Cancers (Mar 2021)

Salvage-Radiation Therapy and Regional Hyperthermia for Biochemically Recurrent Prostate Cancer after Radical Prostatectomy (Results of the Planned Interim Analysis)

  • Marcus Beck,
  • Pirus Ghadjar,
  • Felix Mehrhof,
  • Daniel Zips,
  • Frank Paulsen,
  • Daniel Wegener,
  • Susen Burock,
  • David Kaul,
  • Carmen Stromberger,
  • Jacek Nadobny,
  • Oliver J. Ott,
  • Rainer Fietkau,
  • Volker Budach,
  • Peter Wust,
  • Arndt-Christian Müller,
  • Sebastian Zschaeck

DOI
https://doi.org/10.3390/cancers13051133
Journal volume & issue
Vol. 13, no. 5
p. 1133

Abstract

Read online

Efforts to improve the outcome of prostate cancer (PC) patients after radical prostatectomy (RP) include adjuvant or salvage radiation therapy (SRT), but still up to 50% of patients develop a disease progression after radiotherapy (RT). Regional hyperthermia (HT) is well-known to improve tumor sensitivity to RT in several entities.
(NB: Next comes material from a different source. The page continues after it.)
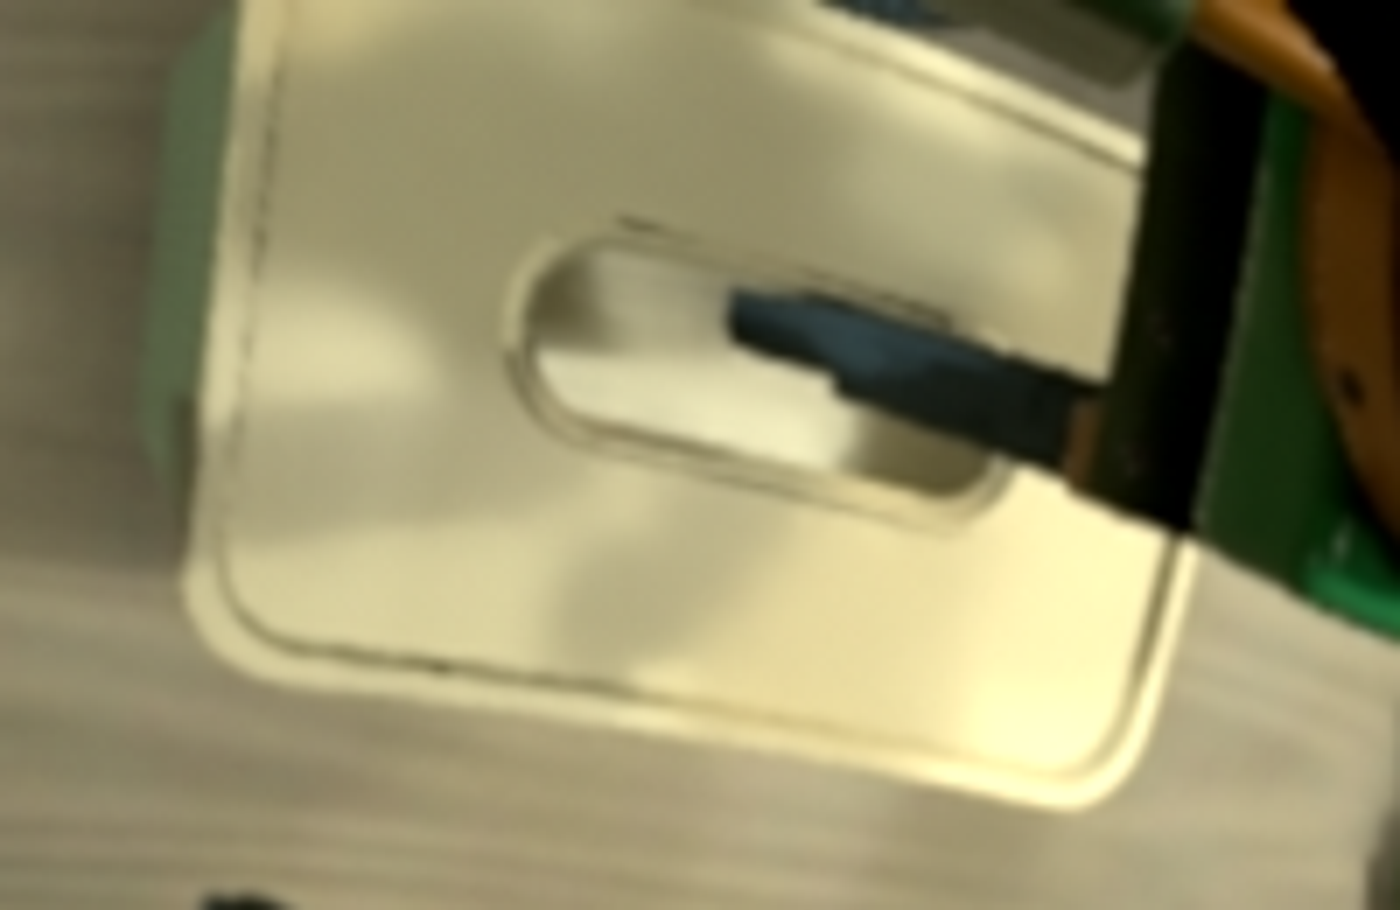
Here we report on a planned interim analysis of tolerability and feasibility after recruitment of the first 50 patients of a trial combining SRT and HT. We conducted a prospective multicenter non-randomized Phase-II-Trial (HTProstate-NCT04159051) investigating the implementation of combined moderate-dose escalated SRT (70 Gy in 35 fractions) and locoregional deep HT (7–10 HT sessions). The primary endpoints were the rate of acute genitourinary (GU), gastrointestinal (GI), and HT-related toxicities, completed HT sessions (≥7), and SRT applications per protocol (≥95% of patients). The two-step design included a planned interim analysis for acute GU-, GI- and HT-specific toxicities to ensure patients’ safety. Between November 2016 and December 2019, 52 patients entered into the trial. After 50 patients completed therapy and three months of follow-up, we performed the planned interim analysis. 10% of patients developed acute grade 2 GU and 4% grade 2 GI toxicities. No grade ≥3 GU or GI toxicities occurred. HT-specific symptoms grade 2 and 3 were observed in 4% and 2% of all patients. Thus, the pre-specified criteria for safety and continuation of recruitment were met. Moreover, ≥7 HT treatments were applicable, indicating the combination of SRT + HT to be feasible. Evaluation of early QoL showed no significant changes. With its observed low rate of GU and GI toxicities, moderate and manageable rates of HT-specific symptoms, and good feasibility, the combined SRT + HT seems to be a promising treatment approach for biochemical recurrence after RP in PC patients.